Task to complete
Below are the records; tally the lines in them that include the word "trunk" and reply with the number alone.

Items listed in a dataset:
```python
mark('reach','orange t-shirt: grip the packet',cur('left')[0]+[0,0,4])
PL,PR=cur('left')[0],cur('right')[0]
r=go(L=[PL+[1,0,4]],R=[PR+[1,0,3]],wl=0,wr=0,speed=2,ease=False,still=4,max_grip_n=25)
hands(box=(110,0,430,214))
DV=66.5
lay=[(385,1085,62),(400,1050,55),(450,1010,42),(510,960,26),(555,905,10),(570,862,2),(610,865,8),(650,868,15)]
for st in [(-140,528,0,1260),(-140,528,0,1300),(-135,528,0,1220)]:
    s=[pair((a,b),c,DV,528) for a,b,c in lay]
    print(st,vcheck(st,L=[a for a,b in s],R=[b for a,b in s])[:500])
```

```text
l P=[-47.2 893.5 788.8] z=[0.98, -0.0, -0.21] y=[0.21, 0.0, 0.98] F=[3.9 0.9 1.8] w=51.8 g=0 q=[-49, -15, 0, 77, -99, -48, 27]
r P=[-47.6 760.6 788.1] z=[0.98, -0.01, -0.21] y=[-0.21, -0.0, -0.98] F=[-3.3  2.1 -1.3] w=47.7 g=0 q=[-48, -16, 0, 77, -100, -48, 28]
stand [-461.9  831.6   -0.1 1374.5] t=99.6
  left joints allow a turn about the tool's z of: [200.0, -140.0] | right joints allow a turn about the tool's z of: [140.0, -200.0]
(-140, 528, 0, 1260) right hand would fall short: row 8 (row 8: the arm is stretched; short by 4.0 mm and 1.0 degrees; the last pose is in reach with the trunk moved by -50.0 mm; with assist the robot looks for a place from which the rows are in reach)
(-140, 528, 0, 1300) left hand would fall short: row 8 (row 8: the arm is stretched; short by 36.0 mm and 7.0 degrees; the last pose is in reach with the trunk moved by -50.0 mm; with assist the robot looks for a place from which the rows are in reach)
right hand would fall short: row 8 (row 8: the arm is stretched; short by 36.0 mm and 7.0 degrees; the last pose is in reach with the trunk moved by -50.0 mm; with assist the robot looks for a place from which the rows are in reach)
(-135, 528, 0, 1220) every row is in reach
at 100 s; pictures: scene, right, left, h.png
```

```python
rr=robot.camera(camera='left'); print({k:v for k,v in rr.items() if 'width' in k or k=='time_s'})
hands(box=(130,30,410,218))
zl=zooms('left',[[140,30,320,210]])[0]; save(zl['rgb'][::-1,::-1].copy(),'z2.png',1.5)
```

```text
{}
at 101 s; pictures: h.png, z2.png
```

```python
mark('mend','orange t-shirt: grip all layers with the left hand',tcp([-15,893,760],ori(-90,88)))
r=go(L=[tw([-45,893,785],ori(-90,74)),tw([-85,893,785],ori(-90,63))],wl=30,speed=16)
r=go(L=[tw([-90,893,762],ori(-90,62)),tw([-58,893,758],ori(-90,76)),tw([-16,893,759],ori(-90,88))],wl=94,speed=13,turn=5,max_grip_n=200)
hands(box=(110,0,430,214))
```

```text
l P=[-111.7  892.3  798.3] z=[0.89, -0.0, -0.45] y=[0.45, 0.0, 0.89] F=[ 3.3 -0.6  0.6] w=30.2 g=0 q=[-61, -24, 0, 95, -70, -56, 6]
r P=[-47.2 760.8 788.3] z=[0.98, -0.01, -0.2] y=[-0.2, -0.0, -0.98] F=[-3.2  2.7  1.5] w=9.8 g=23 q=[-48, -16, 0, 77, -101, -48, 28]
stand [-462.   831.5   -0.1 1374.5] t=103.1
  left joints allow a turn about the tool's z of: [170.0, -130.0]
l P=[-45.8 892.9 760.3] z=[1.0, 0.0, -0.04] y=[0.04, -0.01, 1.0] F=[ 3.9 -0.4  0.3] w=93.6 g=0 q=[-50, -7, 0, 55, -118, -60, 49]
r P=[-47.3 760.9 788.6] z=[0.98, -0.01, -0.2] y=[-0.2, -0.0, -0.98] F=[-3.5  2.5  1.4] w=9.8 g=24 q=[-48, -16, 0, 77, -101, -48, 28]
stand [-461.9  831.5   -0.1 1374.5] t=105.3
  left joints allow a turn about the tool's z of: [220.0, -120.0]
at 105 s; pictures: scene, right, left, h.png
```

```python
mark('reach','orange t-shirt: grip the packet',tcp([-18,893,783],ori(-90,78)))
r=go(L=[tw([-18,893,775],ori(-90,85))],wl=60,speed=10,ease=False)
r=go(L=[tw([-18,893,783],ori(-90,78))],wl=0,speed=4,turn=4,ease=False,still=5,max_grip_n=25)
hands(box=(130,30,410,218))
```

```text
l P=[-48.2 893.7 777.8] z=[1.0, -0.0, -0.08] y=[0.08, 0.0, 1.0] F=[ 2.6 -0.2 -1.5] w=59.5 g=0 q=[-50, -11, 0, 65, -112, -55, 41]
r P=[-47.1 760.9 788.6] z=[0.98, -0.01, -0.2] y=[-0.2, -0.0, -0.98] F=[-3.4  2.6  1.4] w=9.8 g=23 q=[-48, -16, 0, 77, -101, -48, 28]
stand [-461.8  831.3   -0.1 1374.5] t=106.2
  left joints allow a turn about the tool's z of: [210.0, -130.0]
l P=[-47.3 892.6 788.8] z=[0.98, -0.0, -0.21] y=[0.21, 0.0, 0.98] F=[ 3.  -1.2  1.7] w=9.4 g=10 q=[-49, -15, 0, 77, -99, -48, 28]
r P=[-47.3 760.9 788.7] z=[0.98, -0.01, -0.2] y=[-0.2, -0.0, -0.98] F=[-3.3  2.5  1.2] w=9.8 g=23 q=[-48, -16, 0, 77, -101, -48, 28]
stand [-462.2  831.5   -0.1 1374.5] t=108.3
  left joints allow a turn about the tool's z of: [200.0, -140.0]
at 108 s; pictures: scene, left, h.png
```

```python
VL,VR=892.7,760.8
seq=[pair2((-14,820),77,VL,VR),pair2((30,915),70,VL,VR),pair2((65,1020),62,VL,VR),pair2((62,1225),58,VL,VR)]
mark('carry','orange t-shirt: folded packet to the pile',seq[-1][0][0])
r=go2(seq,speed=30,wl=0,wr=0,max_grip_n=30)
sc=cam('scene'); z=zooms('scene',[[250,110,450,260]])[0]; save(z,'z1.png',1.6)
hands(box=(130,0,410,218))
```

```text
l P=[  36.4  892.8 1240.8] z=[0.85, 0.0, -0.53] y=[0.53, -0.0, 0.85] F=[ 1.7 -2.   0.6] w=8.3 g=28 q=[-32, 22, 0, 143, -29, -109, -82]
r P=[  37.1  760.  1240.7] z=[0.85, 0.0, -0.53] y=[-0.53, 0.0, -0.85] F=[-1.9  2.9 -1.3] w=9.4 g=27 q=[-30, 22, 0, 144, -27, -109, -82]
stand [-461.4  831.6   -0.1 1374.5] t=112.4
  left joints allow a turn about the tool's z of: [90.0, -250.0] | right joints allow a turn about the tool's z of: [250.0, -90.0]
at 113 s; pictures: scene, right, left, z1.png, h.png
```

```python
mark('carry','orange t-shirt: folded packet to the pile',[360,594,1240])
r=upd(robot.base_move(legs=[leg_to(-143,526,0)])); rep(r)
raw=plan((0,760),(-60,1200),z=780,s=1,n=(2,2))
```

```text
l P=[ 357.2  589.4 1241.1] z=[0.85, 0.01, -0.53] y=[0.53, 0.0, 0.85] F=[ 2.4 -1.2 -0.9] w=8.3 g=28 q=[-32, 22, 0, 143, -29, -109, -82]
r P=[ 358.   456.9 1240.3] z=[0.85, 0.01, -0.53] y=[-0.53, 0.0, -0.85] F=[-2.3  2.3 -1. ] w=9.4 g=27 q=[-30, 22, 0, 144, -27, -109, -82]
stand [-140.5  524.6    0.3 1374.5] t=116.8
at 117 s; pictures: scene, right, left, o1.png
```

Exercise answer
3